Aku tidak mau menuntut banyak tapi aku berharap banyak pada Tuhan.
Aku mau membuktikan bahwa Tuhan beri kelimpahan dalam hidupku.

Amin.

Sabtu, 20 Agustus 2016

Bahagia itu sederhana

Pagi ini istimewa :)

Sederhana, tapi menghangatkan hatiku.
Bahkan aku sudah lupa sebelumnya untuk janjinya akan ke gereja.
Tapi pagi ini dia bangun dan bersiap-siap, membuat aku bingung.
Aku tak bisa berhenti tersenyum dari mess, ke kantor dan sampai di depan laptop ini.

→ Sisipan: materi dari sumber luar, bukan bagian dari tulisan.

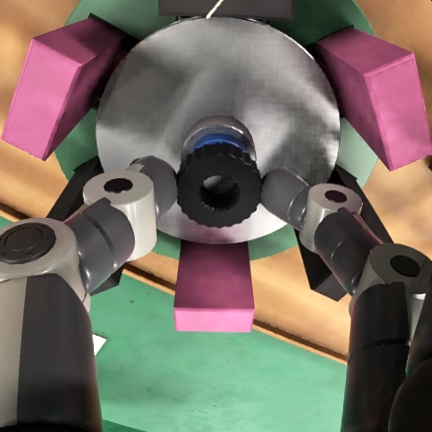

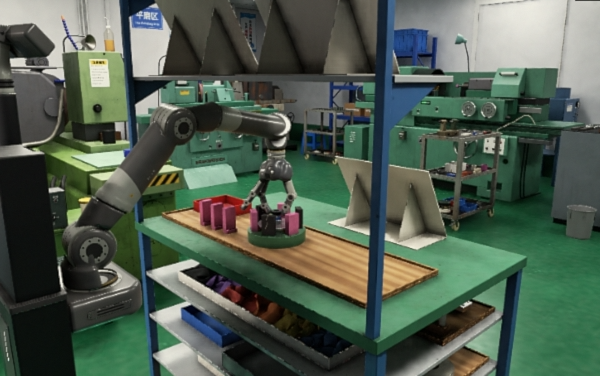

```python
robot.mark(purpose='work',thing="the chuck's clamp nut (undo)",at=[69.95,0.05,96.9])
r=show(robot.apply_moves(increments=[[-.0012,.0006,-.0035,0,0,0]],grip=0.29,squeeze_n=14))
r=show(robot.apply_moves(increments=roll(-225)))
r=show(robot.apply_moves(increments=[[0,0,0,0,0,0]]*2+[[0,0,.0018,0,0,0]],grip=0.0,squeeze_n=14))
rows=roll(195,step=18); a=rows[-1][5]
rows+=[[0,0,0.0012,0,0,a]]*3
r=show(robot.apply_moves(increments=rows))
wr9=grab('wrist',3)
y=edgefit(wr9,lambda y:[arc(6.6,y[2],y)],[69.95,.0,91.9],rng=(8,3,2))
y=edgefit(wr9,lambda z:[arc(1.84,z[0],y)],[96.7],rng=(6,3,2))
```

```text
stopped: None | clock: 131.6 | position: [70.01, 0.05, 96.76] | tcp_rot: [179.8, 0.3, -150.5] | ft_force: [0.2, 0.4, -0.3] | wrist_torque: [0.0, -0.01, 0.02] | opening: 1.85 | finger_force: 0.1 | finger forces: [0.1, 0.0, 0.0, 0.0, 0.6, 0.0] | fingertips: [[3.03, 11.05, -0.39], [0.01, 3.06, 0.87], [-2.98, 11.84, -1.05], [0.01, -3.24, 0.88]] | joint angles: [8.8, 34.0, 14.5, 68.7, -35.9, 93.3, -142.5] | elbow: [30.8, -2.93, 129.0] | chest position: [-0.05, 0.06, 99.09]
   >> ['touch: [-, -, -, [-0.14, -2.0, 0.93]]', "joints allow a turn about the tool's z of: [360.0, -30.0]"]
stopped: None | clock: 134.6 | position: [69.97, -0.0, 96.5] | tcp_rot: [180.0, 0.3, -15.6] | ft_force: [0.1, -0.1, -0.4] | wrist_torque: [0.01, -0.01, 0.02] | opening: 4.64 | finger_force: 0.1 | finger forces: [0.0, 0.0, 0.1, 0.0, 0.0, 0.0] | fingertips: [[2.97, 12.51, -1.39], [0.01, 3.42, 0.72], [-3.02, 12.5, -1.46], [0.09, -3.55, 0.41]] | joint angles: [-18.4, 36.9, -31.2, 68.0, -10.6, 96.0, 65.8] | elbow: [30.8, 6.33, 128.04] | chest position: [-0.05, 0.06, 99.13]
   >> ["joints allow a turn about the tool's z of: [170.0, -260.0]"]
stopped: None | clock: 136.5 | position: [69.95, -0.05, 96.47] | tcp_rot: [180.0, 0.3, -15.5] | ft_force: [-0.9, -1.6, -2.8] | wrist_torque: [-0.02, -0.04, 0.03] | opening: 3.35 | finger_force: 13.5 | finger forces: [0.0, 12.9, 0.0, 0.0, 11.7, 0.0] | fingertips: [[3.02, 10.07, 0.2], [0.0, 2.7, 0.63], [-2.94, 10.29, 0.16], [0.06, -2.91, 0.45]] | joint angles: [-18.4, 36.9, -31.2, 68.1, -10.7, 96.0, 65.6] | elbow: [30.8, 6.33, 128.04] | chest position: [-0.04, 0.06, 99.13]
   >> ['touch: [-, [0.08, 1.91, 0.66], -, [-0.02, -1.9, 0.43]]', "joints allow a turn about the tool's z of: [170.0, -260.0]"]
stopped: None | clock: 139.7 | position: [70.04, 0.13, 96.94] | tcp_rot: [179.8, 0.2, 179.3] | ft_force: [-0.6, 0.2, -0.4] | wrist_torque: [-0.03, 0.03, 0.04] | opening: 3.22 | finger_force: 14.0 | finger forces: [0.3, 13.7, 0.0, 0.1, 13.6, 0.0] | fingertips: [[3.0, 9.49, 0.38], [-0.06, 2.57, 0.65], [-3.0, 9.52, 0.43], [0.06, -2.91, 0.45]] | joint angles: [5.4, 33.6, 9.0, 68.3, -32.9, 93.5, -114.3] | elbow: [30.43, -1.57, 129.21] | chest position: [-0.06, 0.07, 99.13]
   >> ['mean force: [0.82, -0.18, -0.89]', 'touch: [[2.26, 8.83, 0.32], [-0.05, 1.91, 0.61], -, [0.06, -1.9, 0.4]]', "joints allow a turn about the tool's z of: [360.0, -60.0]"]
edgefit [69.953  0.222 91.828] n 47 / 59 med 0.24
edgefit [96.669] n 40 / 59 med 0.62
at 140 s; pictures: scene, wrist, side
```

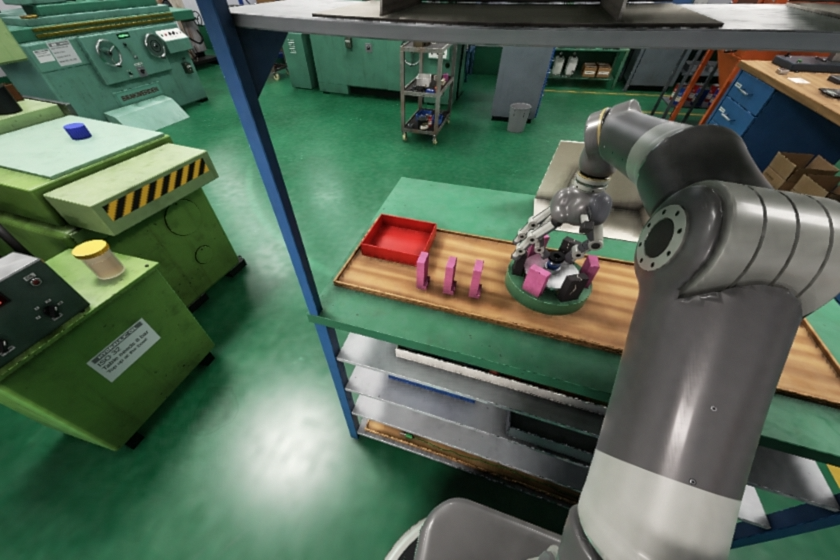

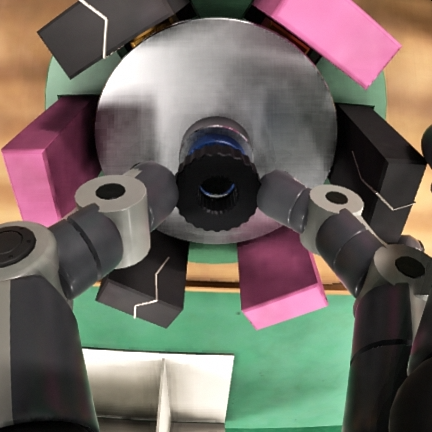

Aku senang, sangat senang.
Karena bahagia itu sederhana :)
Makin sayang ;)

Mungkin awalnya karena permintaanku.
Semoga kemudian dia sungguh-sungguh, bukan lagi karena aku.
Amin... ;)

Kamis, 18 Agustus 2016

Move forward

Aku sudah tidak takut lagi kehilangan dia.
Sudah waktunya.

Kutorehkan luka di hatinya agar dia menjauh
Kukatakan hal yang tidak ingin didengarkannya
Kubiarkan dia memikirkan baik2 hubungan kami
Kupaksa dia untuk melepaskanku

Biarlah, biar aku menyakitinya
Kuharap ini cara terbaik
Aku sudah capek dengan hubungan kami
Aku sudah capek meyakinkan keluargaku
Aku sudah capek berkata2 yang dianggap tidak serius
Aku sudah capek berjalan di tempat
Aku sudah capek ngambek dan marah2
Aku sudah terlalu capek untuk menangisinya

Saatnya kunikmati kembali kesendirian yang bebas bagiku. Sepahit apapun penyesalanku kemudian, aku sdh siap.
Aku percaya Tuhan sudah sediakan yang sepadan.

Rabu, 17 Agustus 2016

Bosan

Aku bosan.

dan semakin tidak tertarik untuk mengetahui dia sedang apa disana.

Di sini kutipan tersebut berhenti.